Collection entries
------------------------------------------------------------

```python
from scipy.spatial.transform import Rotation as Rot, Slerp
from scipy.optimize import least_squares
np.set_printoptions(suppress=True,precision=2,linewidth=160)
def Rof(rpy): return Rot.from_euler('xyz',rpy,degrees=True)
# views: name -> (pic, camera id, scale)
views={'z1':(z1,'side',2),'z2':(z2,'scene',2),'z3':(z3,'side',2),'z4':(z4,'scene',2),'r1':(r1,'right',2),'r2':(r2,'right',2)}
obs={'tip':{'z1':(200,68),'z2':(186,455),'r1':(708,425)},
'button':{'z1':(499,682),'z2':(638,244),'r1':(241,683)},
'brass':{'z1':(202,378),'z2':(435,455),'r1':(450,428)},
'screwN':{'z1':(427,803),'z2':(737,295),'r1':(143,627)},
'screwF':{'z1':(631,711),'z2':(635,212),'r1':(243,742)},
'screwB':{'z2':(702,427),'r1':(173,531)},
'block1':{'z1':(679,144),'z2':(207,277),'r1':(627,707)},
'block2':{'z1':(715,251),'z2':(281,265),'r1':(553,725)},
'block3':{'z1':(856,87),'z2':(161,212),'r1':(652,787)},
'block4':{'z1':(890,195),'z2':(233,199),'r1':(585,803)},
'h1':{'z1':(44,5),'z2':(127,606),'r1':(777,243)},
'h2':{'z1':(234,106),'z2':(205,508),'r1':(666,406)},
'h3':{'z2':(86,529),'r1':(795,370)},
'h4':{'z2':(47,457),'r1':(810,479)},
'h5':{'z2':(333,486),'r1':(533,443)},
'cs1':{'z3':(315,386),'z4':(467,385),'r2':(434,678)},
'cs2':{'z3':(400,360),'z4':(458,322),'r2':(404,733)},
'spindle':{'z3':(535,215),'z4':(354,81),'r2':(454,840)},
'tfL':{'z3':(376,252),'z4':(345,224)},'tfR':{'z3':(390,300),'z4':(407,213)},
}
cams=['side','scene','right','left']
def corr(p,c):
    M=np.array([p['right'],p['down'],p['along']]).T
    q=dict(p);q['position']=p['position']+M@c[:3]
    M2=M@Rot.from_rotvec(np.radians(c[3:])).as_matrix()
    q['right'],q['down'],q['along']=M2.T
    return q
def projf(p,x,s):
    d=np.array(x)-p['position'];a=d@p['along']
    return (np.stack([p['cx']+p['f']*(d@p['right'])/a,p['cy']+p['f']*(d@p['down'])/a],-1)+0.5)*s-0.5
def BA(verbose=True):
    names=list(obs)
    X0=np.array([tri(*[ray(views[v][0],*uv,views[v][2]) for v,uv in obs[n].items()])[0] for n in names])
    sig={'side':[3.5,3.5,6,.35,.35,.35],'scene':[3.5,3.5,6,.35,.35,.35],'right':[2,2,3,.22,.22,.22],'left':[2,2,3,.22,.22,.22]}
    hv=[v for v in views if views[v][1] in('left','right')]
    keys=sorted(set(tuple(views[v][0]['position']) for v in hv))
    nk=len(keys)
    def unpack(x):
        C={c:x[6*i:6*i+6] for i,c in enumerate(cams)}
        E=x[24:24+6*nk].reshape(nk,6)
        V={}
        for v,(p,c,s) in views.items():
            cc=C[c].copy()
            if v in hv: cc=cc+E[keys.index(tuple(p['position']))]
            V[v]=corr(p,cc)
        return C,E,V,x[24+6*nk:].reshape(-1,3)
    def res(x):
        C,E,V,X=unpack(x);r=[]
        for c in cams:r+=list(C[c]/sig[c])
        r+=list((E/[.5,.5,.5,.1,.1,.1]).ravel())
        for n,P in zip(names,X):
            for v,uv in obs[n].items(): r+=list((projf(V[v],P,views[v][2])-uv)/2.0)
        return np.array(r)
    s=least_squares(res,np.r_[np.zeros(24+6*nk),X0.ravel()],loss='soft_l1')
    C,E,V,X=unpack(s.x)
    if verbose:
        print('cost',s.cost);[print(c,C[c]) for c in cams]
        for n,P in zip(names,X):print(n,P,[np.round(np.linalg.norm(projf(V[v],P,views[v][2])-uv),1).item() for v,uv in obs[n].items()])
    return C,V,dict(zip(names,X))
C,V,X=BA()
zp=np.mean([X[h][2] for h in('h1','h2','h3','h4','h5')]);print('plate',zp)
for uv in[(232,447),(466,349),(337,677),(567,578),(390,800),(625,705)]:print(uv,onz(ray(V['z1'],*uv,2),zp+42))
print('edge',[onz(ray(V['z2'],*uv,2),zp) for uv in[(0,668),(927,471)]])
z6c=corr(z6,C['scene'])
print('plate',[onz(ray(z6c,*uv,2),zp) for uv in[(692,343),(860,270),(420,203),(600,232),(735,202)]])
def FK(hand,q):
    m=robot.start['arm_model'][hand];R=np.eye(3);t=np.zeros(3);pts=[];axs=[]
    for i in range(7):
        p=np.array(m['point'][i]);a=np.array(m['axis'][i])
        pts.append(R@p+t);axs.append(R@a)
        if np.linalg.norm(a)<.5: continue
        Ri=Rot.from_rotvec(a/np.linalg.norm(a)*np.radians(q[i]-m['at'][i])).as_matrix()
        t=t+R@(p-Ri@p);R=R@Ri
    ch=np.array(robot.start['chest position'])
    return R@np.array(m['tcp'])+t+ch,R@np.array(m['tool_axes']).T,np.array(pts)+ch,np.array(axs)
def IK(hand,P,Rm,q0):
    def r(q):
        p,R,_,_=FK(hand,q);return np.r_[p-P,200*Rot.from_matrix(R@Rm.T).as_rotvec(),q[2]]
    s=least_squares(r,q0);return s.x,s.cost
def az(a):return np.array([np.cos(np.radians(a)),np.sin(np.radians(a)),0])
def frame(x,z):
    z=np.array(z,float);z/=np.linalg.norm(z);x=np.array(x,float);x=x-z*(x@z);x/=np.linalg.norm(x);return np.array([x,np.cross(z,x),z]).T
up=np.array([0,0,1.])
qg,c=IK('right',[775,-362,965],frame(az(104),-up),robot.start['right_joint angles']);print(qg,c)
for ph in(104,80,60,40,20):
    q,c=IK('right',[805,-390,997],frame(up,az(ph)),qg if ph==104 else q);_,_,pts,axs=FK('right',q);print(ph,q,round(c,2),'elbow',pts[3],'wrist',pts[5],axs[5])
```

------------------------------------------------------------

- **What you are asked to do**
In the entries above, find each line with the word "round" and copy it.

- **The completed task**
        for n,P in zip(names,X):print(n,P,[np.round(np.linalg.norm(projf(V[v],P,views[v][2])-uv),1).item() for v,uv in obs[n].items()])
    q,c=IK('right',[805,-390,997],frame(up,az(ph)),qg if ph==104 else q);_,_,pts,axs=FK('right',q);print(ph,q,round(c,2),'elbow',pts[3],'wrist',pts[5],axs[5])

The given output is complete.